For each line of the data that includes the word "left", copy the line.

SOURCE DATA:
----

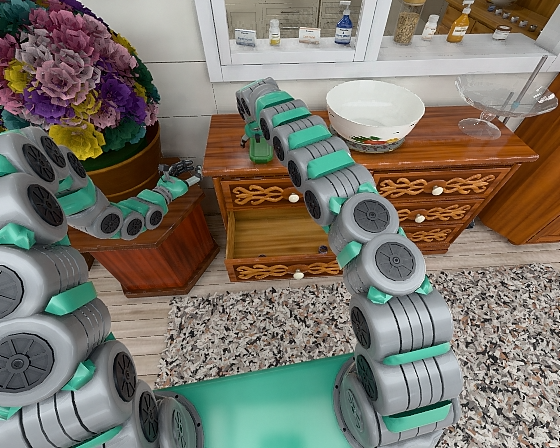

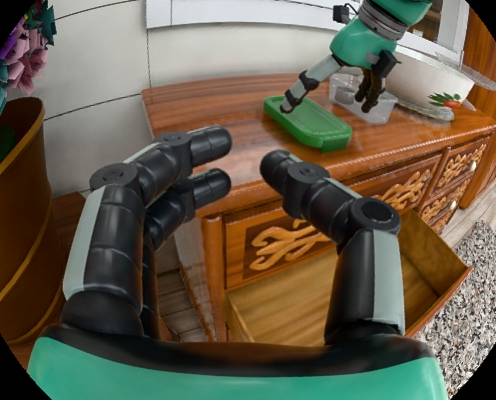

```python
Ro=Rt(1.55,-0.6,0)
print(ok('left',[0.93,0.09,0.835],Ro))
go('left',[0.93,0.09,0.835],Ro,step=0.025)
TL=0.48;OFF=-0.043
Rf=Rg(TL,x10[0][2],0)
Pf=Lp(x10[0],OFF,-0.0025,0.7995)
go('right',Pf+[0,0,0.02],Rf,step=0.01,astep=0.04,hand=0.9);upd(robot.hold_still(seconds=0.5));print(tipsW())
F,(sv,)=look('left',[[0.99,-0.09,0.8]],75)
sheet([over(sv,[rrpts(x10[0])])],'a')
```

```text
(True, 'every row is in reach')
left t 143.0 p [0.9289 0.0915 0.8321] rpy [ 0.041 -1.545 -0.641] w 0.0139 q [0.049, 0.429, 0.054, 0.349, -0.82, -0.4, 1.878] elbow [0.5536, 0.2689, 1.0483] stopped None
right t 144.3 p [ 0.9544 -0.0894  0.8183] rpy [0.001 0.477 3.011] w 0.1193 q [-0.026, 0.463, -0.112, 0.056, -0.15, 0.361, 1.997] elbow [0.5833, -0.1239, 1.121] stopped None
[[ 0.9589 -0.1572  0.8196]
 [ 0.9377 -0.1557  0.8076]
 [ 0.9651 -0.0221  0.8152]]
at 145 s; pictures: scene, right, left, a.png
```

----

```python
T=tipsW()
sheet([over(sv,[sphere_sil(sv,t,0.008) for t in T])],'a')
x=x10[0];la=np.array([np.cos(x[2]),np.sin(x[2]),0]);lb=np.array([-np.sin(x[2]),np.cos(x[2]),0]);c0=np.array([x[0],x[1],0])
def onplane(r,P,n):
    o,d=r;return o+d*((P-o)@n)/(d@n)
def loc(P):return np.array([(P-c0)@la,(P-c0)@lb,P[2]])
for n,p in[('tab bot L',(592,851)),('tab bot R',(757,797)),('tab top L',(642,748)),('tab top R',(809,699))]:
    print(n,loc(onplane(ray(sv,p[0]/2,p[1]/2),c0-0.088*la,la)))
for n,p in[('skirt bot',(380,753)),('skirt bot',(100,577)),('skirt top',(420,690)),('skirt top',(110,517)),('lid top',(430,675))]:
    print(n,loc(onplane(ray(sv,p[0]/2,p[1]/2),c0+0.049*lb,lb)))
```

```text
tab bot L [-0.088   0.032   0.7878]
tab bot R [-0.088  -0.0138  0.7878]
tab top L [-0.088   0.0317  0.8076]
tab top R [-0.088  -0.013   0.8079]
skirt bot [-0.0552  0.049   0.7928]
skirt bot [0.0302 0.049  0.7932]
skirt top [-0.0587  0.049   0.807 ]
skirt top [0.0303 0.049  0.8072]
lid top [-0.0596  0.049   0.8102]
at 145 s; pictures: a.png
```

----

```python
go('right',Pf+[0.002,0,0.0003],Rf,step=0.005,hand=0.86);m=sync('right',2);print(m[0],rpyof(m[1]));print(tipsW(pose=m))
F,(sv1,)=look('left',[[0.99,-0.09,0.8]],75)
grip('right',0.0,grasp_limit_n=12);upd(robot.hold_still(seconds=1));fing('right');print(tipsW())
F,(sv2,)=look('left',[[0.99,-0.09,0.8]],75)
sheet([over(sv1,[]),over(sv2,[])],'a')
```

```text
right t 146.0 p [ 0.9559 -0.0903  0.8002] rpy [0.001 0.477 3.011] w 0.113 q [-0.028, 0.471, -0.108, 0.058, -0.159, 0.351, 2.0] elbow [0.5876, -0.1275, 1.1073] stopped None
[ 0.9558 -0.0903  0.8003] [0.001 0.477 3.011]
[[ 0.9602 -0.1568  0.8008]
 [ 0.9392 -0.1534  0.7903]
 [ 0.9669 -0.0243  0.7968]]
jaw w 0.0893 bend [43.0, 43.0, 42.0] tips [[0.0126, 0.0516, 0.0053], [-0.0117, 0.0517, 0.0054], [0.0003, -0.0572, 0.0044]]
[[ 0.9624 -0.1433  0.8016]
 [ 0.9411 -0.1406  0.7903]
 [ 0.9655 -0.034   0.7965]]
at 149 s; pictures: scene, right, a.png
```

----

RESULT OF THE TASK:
print(ok('left',[0.93,0.09,0.835],Ro))
go('left',[0.93,0.09,0.835],Ro,step=0.025)
F,(sv,)=look('left',[[0.99,-0.09,0.8]],75)
left t 143.0 p [0.9289 0.0915 0.8321] rpy [ 0.041 -1.545 -0.641] w 0.0139 q [0.049, 0.429, 0.054, 0.349, -0.82, -0.4, 1.878] elbow [0.5536, 0.2689, 1.0483] stopped None
at 145 s; pictures: scene, right, left, a.png
F,(sv1,)=look('left',[[0.99,-0.09,0.8]],75)
F,(sv2,)=look('left',[[0.99,-0.09,0.8]],75)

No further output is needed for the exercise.